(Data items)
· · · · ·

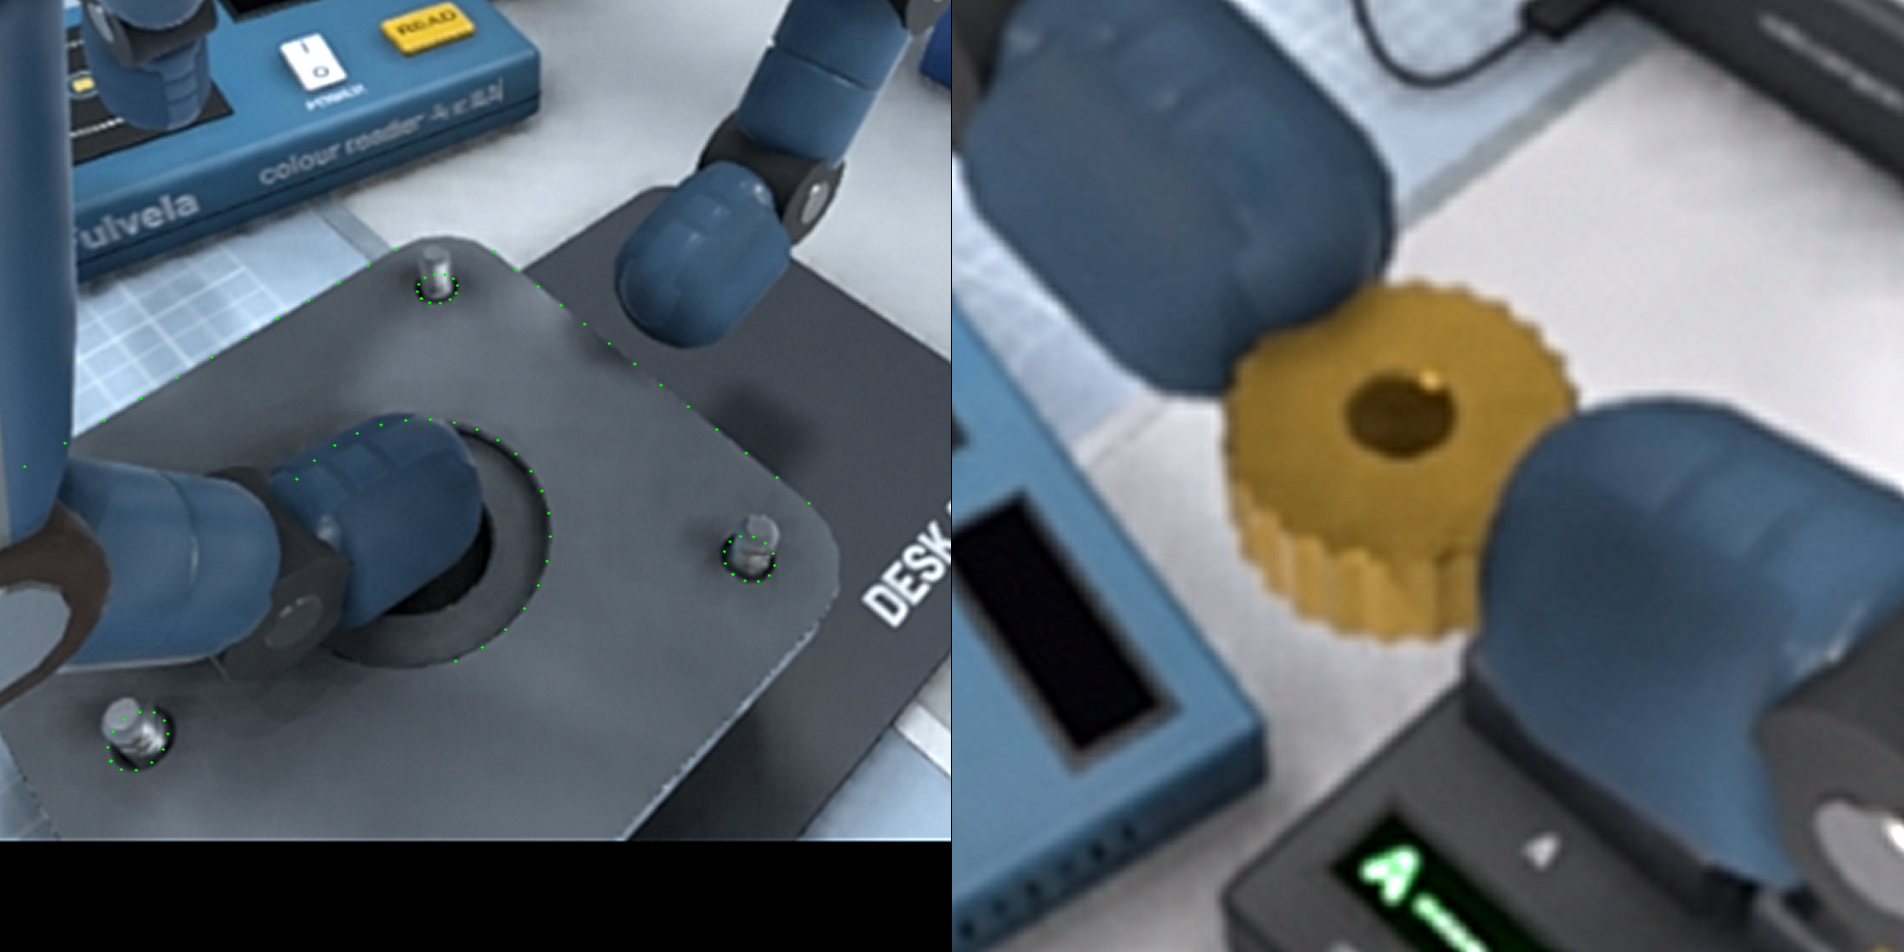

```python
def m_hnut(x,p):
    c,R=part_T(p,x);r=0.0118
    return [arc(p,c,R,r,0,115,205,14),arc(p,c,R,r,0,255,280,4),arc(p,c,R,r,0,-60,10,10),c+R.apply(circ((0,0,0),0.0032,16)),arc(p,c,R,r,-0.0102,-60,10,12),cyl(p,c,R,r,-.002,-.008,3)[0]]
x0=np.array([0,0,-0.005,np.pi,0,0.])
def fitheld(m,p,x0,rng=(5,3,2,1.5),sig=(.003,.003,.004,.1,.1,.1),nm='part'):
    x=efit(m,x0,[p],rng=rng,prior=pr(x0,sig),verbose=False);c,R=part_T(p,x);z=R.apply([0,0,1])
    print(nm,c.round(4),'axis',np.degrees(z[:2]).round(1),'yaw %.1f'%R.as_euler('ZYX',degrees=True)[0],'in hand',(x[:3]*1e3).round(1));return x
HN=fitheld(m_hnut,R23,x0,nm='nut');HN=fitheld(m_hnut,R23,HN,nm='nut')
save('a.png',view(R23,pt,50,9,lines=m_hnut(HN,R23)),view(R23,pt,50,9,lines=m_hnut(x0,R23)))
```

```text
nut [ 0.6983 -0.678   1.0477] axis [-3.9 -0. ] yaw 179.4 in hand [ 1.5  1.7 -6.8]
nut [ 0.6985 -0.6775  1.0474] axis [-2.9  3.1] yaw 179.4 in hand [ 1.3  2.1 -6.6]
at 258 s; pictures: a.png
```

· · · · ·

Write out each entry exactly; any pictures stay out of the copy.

```python
def m_hnut(x,p):
    c,R=part_T(p,x);r=0.0118
    return [arc(p,c,R,r,0,115,205,14),arc(p,c,R,r,0,255,280,4),arc(p,c,R,r,0,-60,10,10),c+R.apply(circ((0,0,0),0.0032,16)),arc(p,c,R,r,-0.0102,-60,10,12),cyl(p,c,R,r,-.002,-.008,3)[0]]
x0=np.array([0,0,-0.005,np.pi,0,0.])
def fitheld(m,p,x0,rng=(5,3,2,1.5),sig=(.003,.003,.004,.1,.1,.1),nm='part'):
    x=efit(m,x0,[p],rng=rng,prior=pr(x0,sig),verbose=False);c,R=part_T(p,x);z=R.apply([0,0,1])
    print(nm,c.round(4),'axis',np.degrees(z[:2]).round(1),'yaw %.1f'%R.as_euler('ZYX',degrees=True)[0],'in hand',(x[:3]*1e3).round(1));return x
HN=fitheld(m_hnut,R23,x0,nm='nut');HN=fitheld(m_hnut,R23,HN,nm='nut')
save('a.png',view(R23,pt,50,9,lines=m_hnut(HN,R23)),view(R23,pt,50,9,lines=m_hnut(x0,R23)))
```

```text
nut [ 0.6983 -0.678   1.0477] axis [-3.9 -0. ] yaw 179.4 in hand [ 1.5  1.7 -6.8]
nut [ 0.6985 -0.6775  1.0474] axis [-2.9  3.1] yaw 179.4 in hand [ 1.3  2.1 -6.6]
at 258 s; pictures: a.png
```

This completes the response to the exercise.